By Peter Apps
Sunday, October 24, 2010; A10
LONDON - In the Indian Ocean, international warships keep watch against Somali pirates, but in the long run, newly arrived forces from India, China, Russia and elsewhere may be as much rivals as allies.
The U.S. Navy estimates that on any given day, as many as 40 warships are engaged in operations to keep shipping safe from young Somalis in skiffs with AK-47s and ladders.
Although U.S., NATO and European Union forces account for most of the buildup, China, Russia, India, Japan, South Korea and other nations have been increasing their presence in the past two years.
Piracy - which has redrawn shipping routes and driven up insurance costs - is the main driver, but participating nations are also seen as wanting to stake a claim to increasingly important sea lanes.
The buildup says much about the way some powers are taking a more muscular role in world affairs. On the other hand, none of the relatively new entrants comes close to challenging the regional military dominance of the United States, which usually has at least one aircraft carrier in the area with enough firepower to sink almost all the other flotillas.
"These are still relatively smaller forces," said Christian la Miere, a naval expert at London's International Institute for Strategic Studies. "But if you're looking forward over the next few decades, there is no doubt Asian navies will have a larger presence in the Indian Ocean relative to Western forces."
The region is increasingly important. It accounts for 20 percent of global sea trade and a much higher proportion of energy and container shipments. It is the key shipping route for oil supplies from the Persian Gulf, for Chinese and Asian exports to Europe and for African resources, potentially food as well as minerals.
Besides fighting piracy, other agendas for Western forces could include keeping tabs on potential Iranian weapons-smuggling and monitoring militants in Somalia and Yemen. But for the emerging powers, the key interest is trade.
"The Indian Ocean is becoming a central sea lane," said Nikolas Gvosdev, a national security studies professor at the U.S. Naval War College. "China does not trust leaving this vital link in the hands of the U.S. Navy and wants to guarantee its access."
China's task force - three ships running convoys most days via the Yemeni city of Aden - is its first in the area since Admiral Zheng. He sailed in the 15th century.
Beijing's modern naval commanders have suggested opening regional bases to support anti-piracy operations as well as port projects in Pakistan, Sri Lanka and Burma.
That will alarm India, which has long regarded the ocean as its back yard.
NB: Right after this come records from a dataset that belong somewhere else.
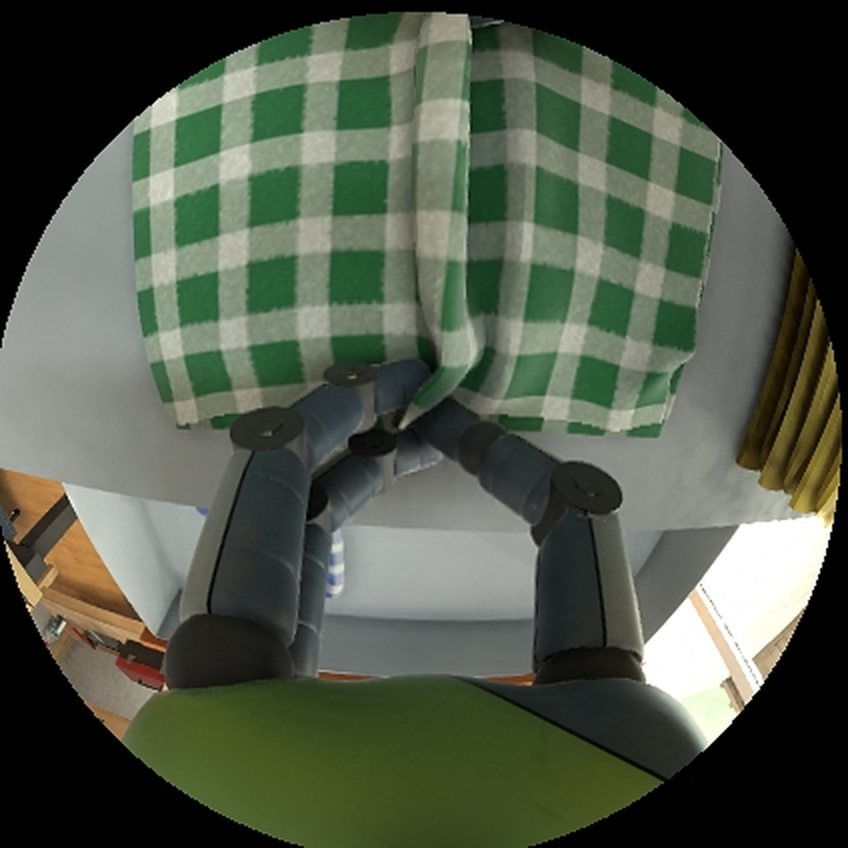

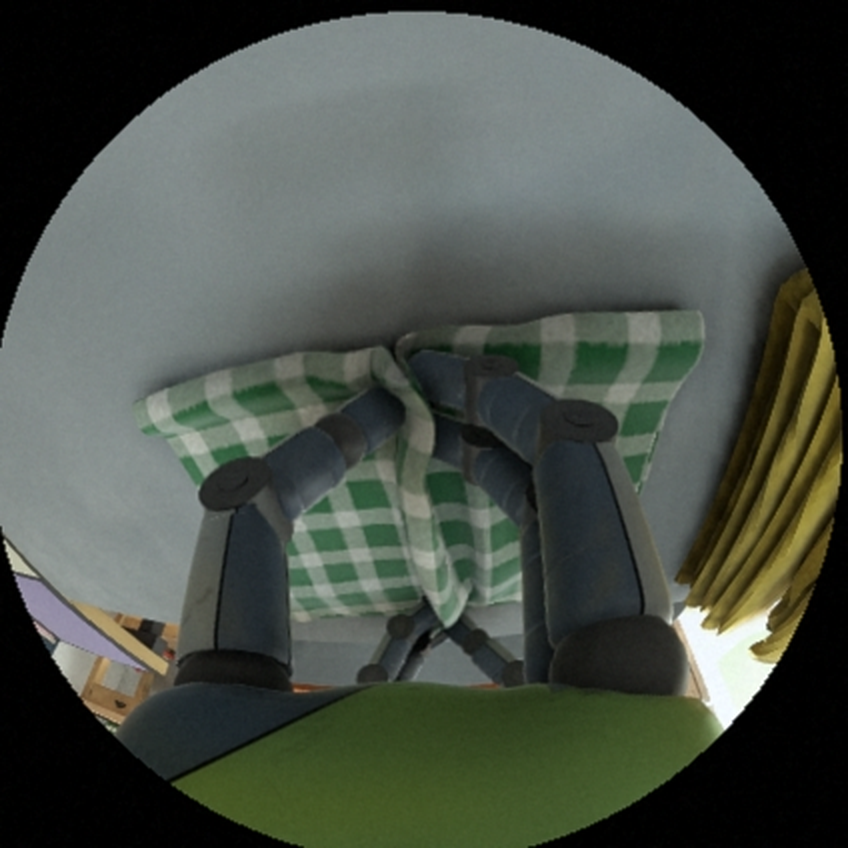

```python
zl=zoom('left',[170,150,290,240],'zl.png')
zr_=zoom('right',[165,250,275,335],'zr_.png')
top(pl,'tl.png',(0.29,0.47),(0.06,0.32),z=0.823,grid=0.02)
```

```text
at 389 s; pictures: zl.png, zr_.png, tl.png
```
Like most Asian powers, India is building its naval forces just as Western navies cut back.
Russia's presence, usually a couple of ships, marks an increase in naval deployment outside its immediate region. Japan's force of ships and patrol aircraft is described by analysts as the first of its kind since World War II.
Admirals point to the deployment as a promising example of international cooperation. Although there is no one overall commander, international efforts are coordinated through monthly meetings and a secure Internet chat room.
Some complain that some of the emerging navies are too focused on safeguarding national shipping and could be used more effectively if coordination were better. Most emerging nations concentrate on escorting ships with their national flag, though India is particularly keen to stress that it has escorted vessels of all nationalities.
The warships have had some success disrupting attacks, but the number of pirates is still rising.
Overall, shippers say the naval buildup is good news. "This is about protection of the trade routes," said Peter Hinchcliffe, secretary general of the International Chamber of Shipping. "We absolutely welcome the naval cooperation. Navies that were, if not actually at war with each other, then definitely rivals, are working together and are comrades in arms."
But some see the rush of warships to the region - which largely began in 2008 after the hijacking of a Saudi oil tanker and a Ukrainian ship carrying military tanks - as partly fueled by a growing international rivalry.
"I don't think it necessarily has to be one or the other," said the Naval War College's Gvosdev. "It can be both."
Meanwhile, cannier governments around the region may use the focus on the Indian Ocean to their benefit. Chinese financial support was key to Sri Lanka's victory in its three-decade war with Tamil Tiger rebels after Western countries pulled back because of alleged human rights abuses. Now, to the concern of New Delhi, Beijing has helped fund a port at Hambantota, on the island's southern tip. Sri Lanka has emphasized its civilian nature.
For those concerned by rising international tensions over currencies, commodities and cyber-warfare, Indian Ocean rivalries could be another potential flash point.
"I do not want to join the dots on this, because I do not like the implications," said Michael Power, a global strategist for Anglo-South African Investec Asset Management.